Clinical practice guidelines aim to promote best medical practices through the reduction of medical errors and practice variation. Guidelines with a national scope concerning important medical issues or disease domains represent the highest form of practice policies. In traditional form, guidelines have been narrative / textual in composition, and have typically been created under the control of medical specialty organizations. Narrative guidelines are time- and resource-intensive in their creation and maintenance, and are limited in value by failing to provide specific recommendations in a given clinical scenario.(1) On the other hand, computer-interpretable guidelines (CIGs) can produce personalized recommendations during patient encounters, which render them more likely to affect provider behavior than standard narrative guidelines.(2)

The process of formally representing knowledge in CIGs is required to render the information computable.(3) Formal representation removes ambiguities that are present in the 'relaxed language' of narrative guidelines, and clearly identify areas for which information is lacking or missing.(4)

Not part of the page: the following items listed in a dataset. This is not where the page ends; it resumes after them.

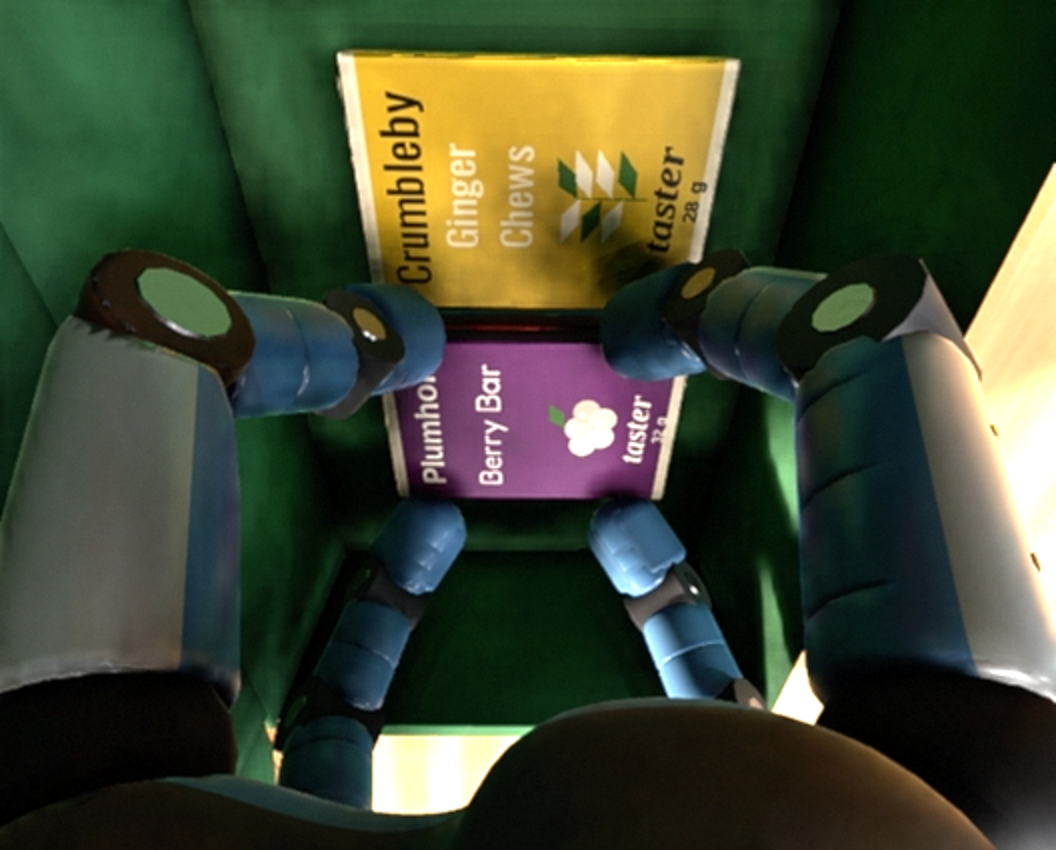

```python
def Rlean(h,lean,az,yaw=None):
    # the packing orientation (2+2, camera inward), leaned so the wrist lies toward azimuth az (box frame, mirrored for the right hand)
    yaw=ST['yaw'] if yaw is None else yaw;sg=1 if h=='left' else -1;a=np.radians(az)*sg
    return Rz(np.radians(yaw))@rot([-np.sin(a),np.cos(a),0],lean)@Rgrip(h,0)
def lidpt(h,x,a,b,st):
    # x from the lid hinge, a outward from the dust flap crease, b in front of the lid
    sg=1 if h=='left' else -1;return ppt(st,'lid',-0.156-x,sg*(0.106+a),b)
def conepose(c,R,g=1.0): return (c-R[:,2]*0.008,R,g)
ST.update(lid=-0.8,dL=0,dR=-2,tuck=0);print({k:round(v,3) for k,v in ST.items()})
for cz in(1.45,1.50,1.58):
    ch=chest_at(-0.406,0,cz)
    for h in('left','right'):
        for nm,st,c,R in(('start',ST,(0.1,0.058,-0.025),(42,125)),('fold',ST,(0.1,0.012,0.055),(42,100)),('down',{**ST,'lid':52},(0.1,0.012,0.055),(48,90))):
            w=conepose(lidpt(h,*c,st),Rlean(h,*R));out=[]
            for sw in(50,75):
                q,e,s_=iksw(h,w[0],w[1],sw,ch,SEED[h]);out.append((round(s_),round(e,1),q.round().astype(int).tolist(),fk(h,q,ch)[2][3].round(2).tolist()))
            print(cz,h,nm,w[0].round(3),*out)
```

1. Emberton M. Clinical practice guidelines for the surgeon-how should they be understood and applied? BJU International 2001; 88(6):485-492. 2. Peleg M., Patel V.L., Tu S. et al. Support for guideline development through error classification and constraint checking. Proc AMIA Symp 2002:607-611. 3. Kaiser K., Akkaya C., and Miksch S. How can information extraction ease formalizing treatment processes in clinical practice guidelines? A method and its execution. Artifical Intelligence in Medicine 2007; 39:151-163. 4. Peleg M.(2007) Guidelines and Workflow Models. In R.A. Greenes (Ed.), Clinical Decision Support - The Road Ahead (p 283-285). Boston, MA: Elsevier.